Aí eu pergunto: é função de ministro de Estado comandar uma torcida organizada para comemorar essa ou aquela cassação de mandato? Acredito que não, mas como Flávio Dino tem sido, na linguagem popular, arroz de festa da imprensa - ou seria arroz de cuxá, excelente prato da gastronomia maranhense, assim como é o ministro? Ele acha que pode.
Na Câmara, além do próprio Deltan Dallagnol e seu autoflagelo “perdi meu mandato porque combati a corrupção”, os discursos se revezavam entre o incenso ao TSE e o ataque certeiro. “A Operação Lava Jato teve alguns erros, excessos, mas teve muita verdade neste país. E eu tenho falado, senhores deputados: quem cassa mandato de prefeito, governador, presidente e parlamentar é o povo. É nas urnas. Eu vejo essa cassação como uma vingança. A palavra é essa: uma vingança”, disse o deputado José Nelto (PP-GO).
Já o deputado Pompeo de Mattos (PDT-RS), um dos integrantes da Mesa Diretora alertou que o poder da Justiça Eleitoral para cassar um mandato vai até a data da diplomação - ou deveria ir somente até aquele período. “Após a posse do parlamentar somente a Casa é que pode tirá-lo do cargo”, afirmou. “O julgamento foi da candidatura.

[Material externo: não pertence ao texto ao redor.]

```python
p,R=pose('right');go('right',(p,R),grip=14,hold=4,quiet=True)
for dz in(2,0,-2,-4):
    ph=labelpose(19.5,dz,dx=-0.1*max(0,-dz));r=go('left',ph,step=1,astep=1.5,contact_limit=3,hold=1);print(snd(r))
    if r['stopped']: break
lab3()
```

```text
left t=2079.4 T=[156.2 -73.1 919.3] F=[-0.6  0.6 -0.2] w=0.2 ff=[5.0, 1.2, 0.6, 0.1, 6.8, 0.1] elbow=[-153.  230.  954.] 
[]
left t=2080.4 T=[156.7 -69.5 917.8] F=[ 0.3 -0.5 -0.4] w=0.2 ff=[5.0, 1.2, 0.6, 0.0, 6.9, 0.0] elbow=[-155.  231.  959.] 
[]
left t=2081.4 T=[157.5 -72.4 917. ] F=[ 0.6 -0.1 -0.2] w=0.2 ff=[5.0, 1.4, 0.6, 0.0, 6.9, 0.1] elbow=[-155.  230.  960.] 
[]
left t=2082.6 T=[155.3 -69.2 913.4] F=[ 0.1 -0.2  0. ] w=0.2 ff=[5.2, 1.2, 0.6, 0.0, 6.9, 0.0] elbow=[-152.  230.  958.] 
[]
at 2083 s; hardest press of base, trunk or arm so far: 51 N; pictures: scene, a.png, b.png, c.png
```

Cassaram a candidatura e, consequentemente, o mandato não acontece, não se legitima. Eu estou propondo uma alteração legislativa: a hora que ela permitiu que o candidato, uma vez eleito, diplomado, tome posse nesta Casa, a Justiça Eleitoral não pode interferir mais no mandato. Já tomou posse, a responsabilidade é desta Casa”, ressaltou.
Voltando a Wilde, um Parlamento não deveria comemorar uma perda de mandato. Bastaria que se pusesse a analisar as regras que escreve e muitas vezes intencionalmente, permitindo múltiplas interpretações. Dependendo do humor de quem as analisa e aplica.